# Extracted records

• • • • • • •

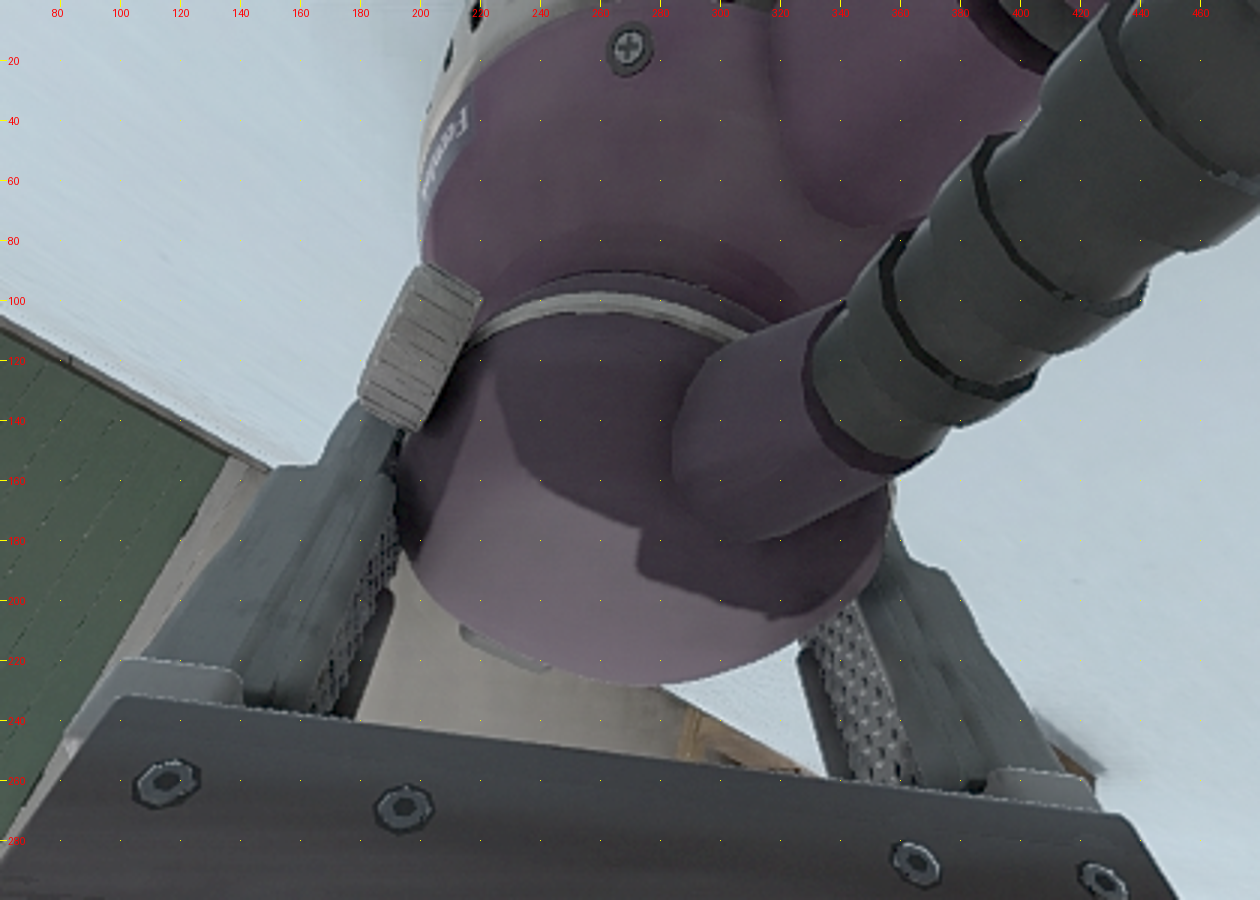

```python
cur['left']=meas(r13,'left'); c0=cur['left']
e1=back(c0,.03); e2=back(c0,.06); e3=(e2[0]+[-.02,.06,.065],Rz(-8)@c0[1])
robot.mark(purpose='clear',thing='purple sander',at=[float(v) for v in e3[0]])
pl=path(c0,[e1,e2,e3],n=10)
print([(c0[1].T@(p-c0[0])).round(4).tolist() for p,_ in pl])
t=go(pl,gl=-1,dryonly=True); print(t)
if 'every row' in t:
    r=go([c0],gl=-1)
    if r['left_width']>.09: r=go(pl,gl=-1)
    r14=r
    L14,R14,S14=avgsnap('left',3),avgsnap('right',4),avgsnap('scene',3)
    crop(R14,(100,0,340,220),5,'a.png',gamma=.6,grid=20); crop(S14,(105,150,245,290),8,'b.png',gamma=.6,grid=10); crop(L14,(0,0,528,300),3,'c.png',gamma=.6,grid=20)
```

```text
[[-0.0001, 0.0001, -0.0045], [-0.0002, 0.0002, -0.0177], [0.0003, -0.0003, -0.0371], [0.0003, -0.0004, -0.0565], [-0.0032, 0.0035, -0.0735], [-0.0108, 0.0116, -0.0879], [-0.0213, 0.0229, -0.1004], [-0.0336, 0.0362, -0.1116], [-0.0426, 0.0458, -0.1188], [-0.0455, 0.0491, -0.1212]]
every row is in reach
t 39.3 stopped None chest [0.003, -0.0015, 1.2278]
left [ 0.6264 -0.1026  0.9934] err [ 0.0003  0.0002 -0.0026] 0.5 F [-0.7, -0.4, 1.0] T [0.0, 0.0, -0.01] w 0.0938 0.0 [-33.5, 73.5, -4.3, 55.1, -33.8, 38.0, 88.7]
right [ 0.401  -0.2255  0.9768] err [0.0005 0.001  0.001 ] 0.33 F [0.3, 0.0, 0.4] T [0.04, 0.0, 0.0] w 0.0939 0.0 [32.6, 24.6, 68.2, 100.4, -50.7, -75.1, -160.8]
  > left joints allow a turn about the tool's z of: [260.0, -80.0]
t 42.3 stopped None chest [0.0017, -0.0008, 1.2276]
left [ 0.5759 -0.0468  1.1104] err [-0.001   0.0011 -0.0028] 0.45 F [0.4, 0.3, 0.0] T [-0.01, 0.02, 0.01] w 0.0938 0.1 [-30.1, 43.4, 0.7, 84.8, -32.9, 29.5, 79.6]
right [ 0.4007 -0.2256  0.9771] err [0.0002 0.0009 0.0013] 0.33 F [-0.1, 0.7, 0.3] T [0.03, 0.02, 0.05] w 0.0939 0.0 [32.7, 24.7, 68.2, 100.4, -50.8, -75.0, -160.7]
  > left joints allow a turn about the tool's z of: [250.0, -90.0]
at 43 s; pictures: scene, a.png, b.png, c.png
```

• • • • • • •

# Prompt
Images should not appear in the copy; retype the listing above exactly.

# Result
```python
cur['left']=meas(r13,'left'); c0=cur['left']
e1=back(c0,.03); e2=back(c0,.06); e3=(e2[0]+[-.02,.06,.065],Rz(-8)@c0[1])
robot.mark(purpose='clear',thing='purple sander',at=[float(v) for v in e3[0]])
pl=path(c0,[e1,e2,e3],n=10)
print([(c0[1].T@(p-c0[0])).round(4).tolist() for p,_ in pl])
t=go(pl,gl=-1,dryonly=True); print(t)
if 'every row' in t:
    r=go([c0],gl=-1)
    if r['left_width']>.09: r=go(pl,gl=-1)
    r14=r
    L14,R14,S14=avgsnap('left',3),avgsnap('right',4),avgsnap('scene',3)
    crop(R14,(100,0,340,220),5,'a.png',gamma=.6,grid=20); crop(S14,(105,150,245,290),8,'b.png',gamma=.6,grid=10); crop(L14,(0,0,528,300),3,'c.png',gamma=.6,grid=20)
```

```text
[[-0.0001, 0.0001, -0.0045], [-0.0002, 0.0002, -0.0177], [0.0003, -0.0003, -0.0371], [0.0003, -0.0004, -0.0565], [-0.0032, 0.0035, -0.0735], [-0.0108, 0.0116, -0.0879], [-0.0213, 0.0229, -0.1004], [-0.0336, 0.0362, -0.1116], [-0.0426, 0.0458, -0.1188], [-0.0455, 0.0491, -0.1212]]
every row is in reach
t 39.3 stopped None chest [0.003, -0.0015, 1.2278]
left [ 0.6264 -0.1026  0.9934] err [ 0.0003  0.0002 -0.0026] 0.5 F [-0.7, -0.4, 1.0] T [0.0, 0.0, -0.01] w 0.0938 0.0 [-33.5, 73.5, -4.3, 55.1, -33.8, 38.0, 88.7]
right [ 0.401  -0.2255  0.9768] err [0.0005 0.001  0.001 ] 0.33 F [0.3, 0.0, 0.4] T [0.04, 0.0, 0.0] w 0.0939 0.0 [32.6, 24.6, 68.2, 100.4, -50.7, -75.1, -160.8]
  > left joints allow a turn about the tool's z of: [260.0, -80.0]
t 42.3 stopped None chest [0.0017, -0.0008, 1.2276]
left [ 0.5759 -0.0468  1.1104] err [-0.001   0.0011 -0.0028] 0.45 F [0.4, 0.3, 0.0] T [-0.01, 0.02, 0.01] w 0.0938 0.1 [-30.1, 43.4, 0.7, 84.8, -32.9, 29.5, 79.6]
right [ 0.4007 -0.2256  0.9771] err [0.0002 0.0009 0.0013] 0.33 F [-0.1, 0.7, 0.3] T [0.03, 0.02, 0.05] w 0.0939 0.0 [32.7, 24.7, 68.2, 100.4, -50.8, -75.0, -160.7]
  > left joints allow a turn about the tool's z of: [250.0, -90.0]
at 43 s; pictures: scene, a.png, b.png, c.png
```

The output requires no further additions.